- Karin-gorfood Location in Somalia Karin-gorfood Karin-gorfood (Sool)
- Coordinates: 8°07′9.61″N 47°45′24.3″E﻿ / ﻿8.1193361°N 47.756750°E
- Country: Somalia
- Region: Sool
- District: Las Anod District

Population (2019)
- • Total: 1,200
- Time zone: UTC+3 (EAT)

= Karin-gorfood =

Karin-gorfood (Karin-garfood, Karin-karfood) is a town in the Sool region of Somalia.

==Education==
According to the 2007 survey, Karin-gorfood has an integrated school with 90 students. However, this year was severely affected by the drought and the resulting displacement.

==History==
In June 2008, the International Committee of the Red Cross donated rice, oil, and cowpeas to a poor district in the Sool region including Karin-gorfood.

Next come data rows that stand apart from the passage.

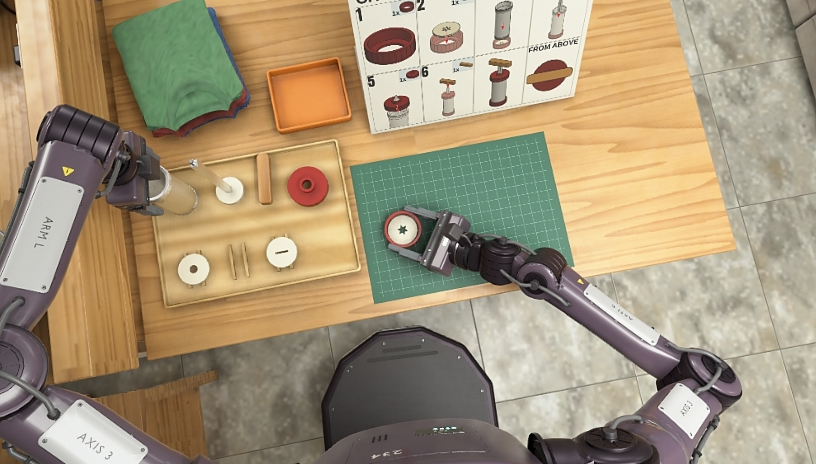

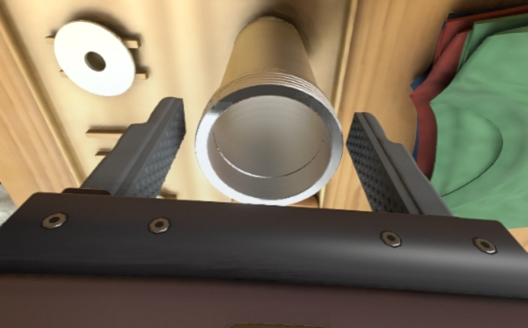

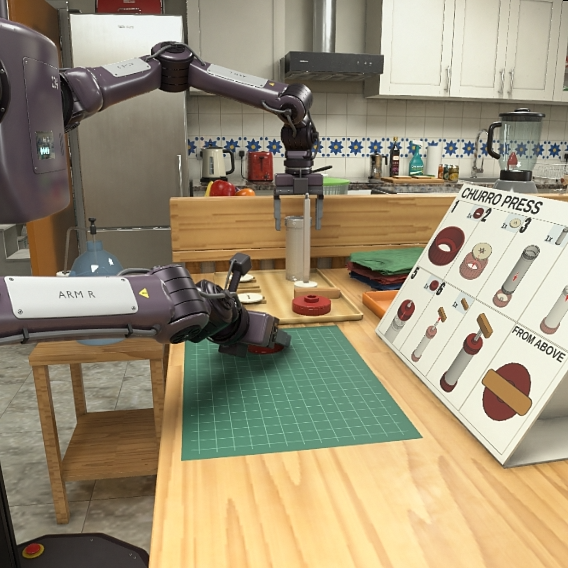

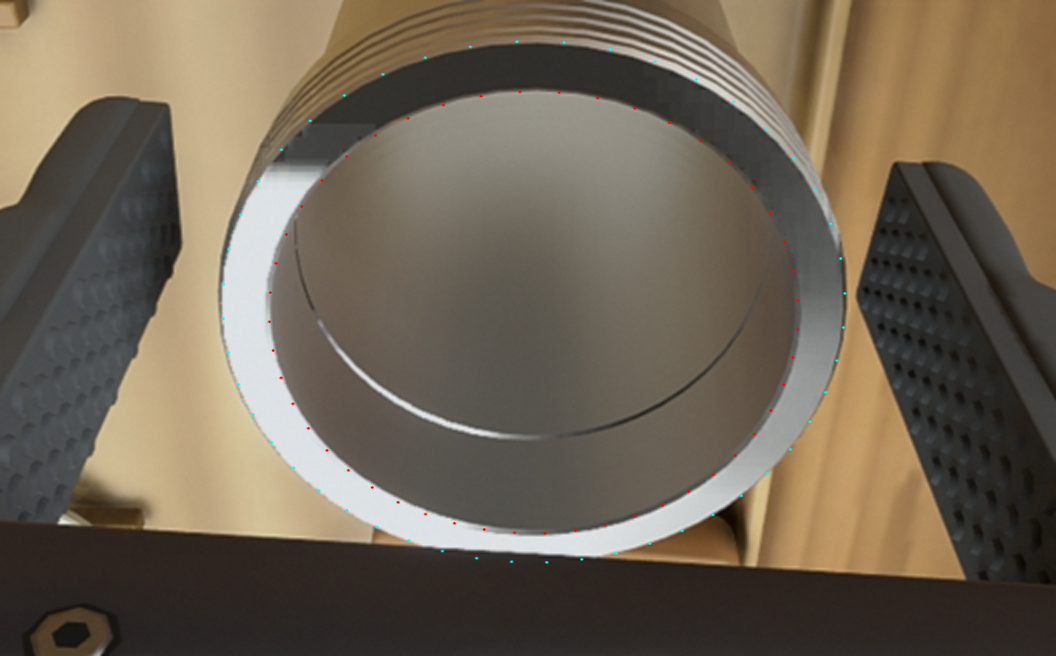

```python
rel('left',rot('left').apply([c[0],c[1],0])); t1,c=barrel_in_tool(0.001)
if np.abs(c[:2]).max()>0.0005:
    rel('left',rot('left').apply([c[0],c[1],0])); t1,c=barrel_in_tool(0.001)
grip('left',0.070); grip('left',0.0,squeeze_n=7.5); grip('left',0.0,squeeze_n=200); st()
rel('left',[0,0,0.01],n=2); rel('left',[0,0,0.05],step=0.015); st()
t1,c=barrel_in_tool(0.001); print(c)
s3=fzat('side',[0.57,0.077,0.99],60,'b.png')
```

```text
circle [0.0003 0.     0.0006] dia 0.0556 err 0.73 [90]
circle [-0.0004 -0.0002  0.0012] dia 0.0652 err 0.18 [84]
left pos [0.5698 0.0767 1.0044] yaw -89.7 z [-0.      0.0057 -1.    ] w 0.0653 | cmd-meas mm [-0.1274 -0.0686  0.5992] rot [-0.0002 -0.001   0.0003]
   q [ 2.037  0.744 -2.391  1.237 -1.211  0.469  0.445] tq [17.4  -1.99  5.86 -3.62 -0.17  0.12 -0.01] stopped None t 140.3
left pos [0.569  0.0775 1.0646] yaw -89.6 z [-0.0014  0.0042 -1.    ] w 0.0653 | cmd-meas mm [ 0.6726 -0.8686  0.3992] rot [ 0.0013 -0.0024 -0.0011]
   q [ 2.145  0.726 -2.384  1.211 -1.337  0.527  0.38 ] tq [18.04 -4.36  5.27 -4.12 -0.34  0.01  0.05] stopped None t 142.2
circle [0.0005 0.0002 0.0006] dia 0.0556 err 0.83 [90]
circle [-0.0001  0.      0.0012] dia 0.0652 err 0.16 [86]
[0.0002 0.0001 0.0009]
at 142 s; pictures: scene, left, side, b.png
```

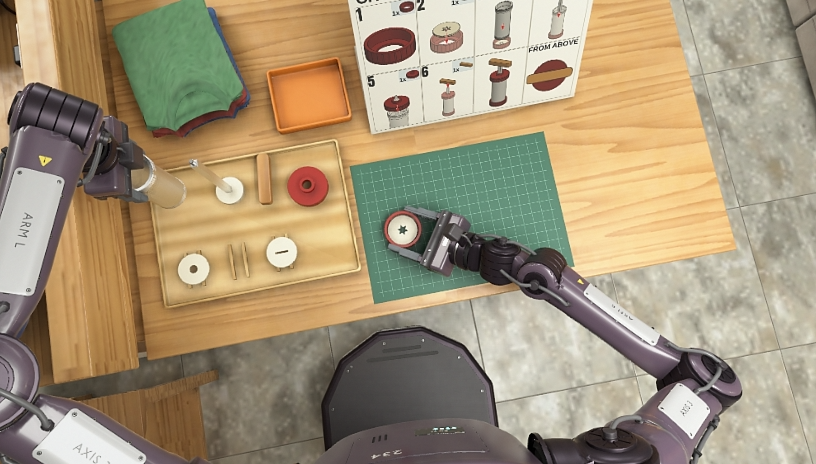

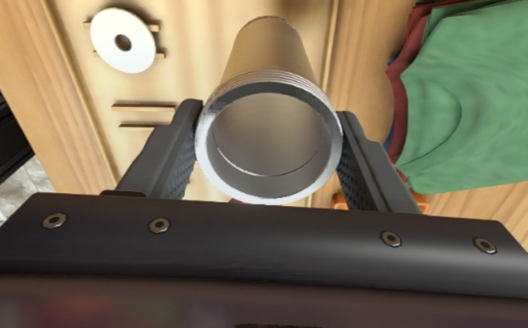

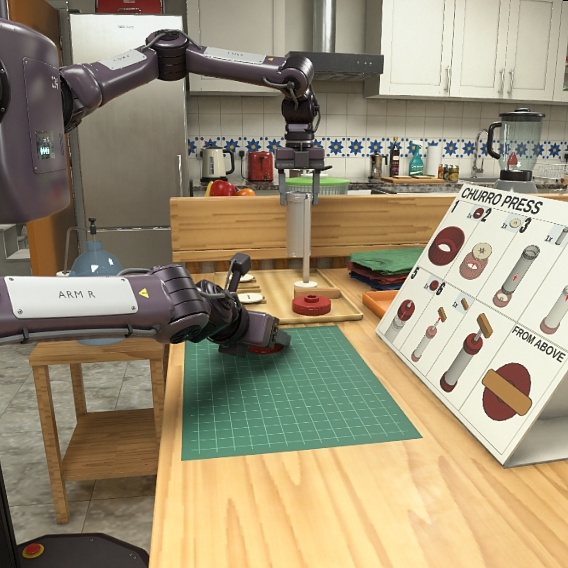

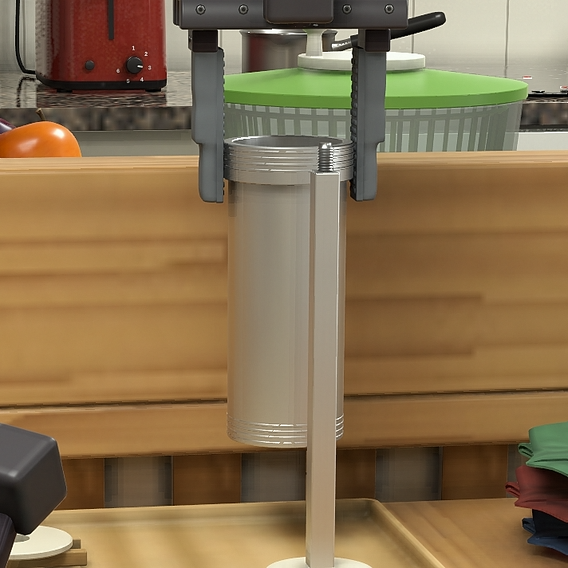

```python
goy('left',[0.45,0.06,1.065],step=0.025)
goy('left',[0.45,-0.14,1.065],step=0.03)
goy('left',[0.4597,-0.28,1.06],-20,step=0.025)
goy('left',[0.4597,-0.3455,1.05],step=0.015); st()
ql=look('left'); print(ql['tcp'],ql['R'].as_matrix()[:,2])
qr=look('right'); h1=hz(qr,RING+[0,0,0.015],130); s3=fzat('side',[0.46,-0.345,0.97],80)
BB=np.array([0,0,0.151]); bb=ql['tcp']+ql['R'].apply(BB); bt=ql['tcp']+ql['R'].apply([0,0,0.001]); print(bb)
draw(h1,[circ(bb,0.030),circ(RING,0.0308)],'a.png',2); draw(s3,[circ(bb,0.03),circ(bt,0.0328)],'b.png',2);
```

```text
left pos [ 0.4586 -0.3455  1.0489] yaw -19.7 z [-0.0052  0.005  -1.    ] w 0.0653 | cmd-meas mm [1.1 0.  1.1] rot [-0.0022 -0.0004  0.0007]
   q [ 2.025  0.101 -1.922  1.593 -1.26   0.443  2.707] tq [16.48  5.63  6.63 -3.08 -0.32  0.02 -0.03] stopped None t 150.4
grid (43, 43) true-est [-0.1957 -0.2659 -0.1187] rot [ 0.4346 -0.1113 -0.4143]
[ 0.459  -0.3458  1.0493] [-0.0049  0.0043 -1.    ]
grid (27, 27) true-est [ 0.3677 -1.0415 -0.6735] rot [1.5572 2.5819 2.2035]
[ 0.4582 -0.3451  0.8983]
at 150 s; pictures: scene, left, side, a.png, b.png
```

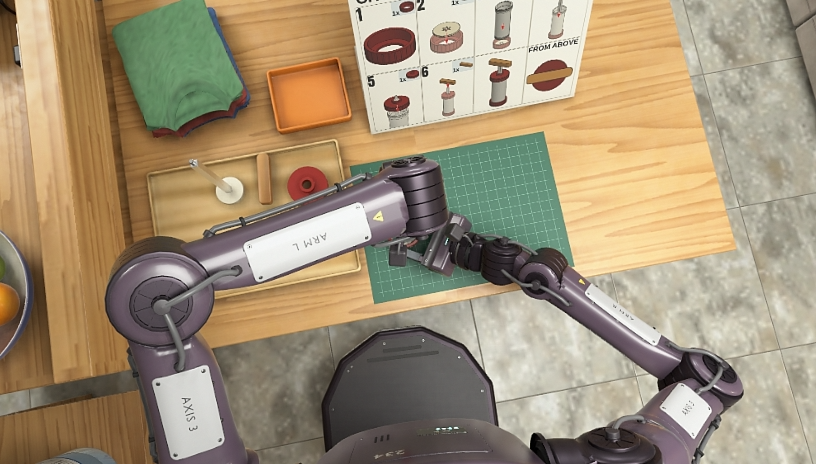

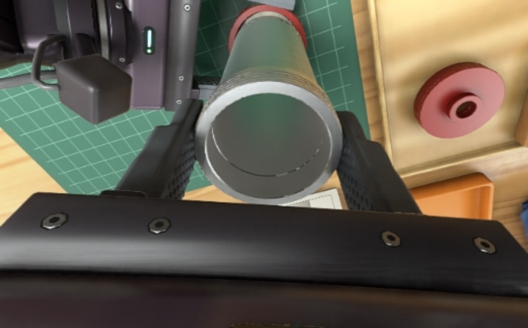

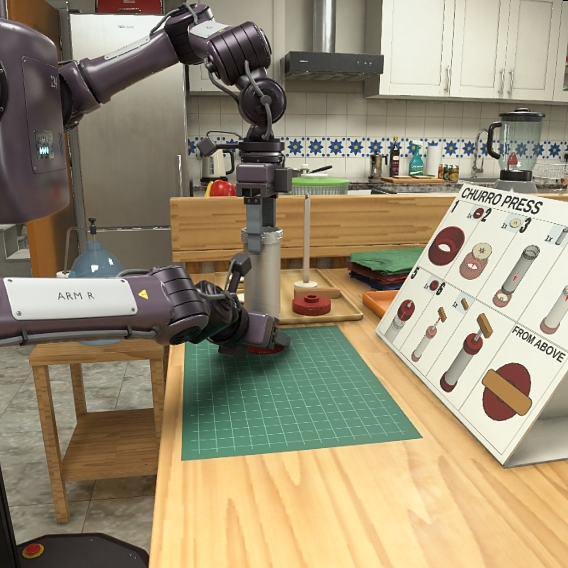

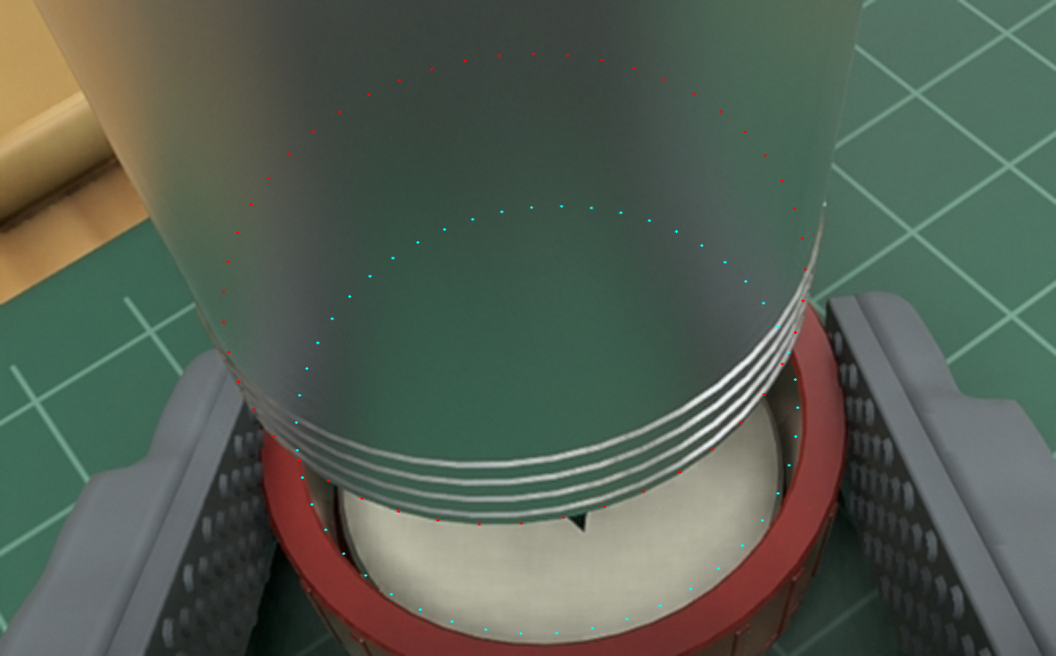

In September 2012, Minister of Education Puntland inspected the educational situation in Karin-gorfood and other cities.

In June 2014, Khatumo State forces led by Ali Khalif Galaydh rest their troops in Karin-gorfood on their way from Taleh to Sahdheer, pursued by Somaliland forces.

In November 2017, a measles epidemic broke out in the Bo'ame district, and the epidemic was particularly prolonged in Karin-gorfood due to a lack of vaccine and other factors.

In May 2020, a coordinator from the Somaliland Ministry of Health visited a number of towns in the Sool region, including Karin-gorfood.

In January 2021, a conference for peace was held in Karin-gorfood.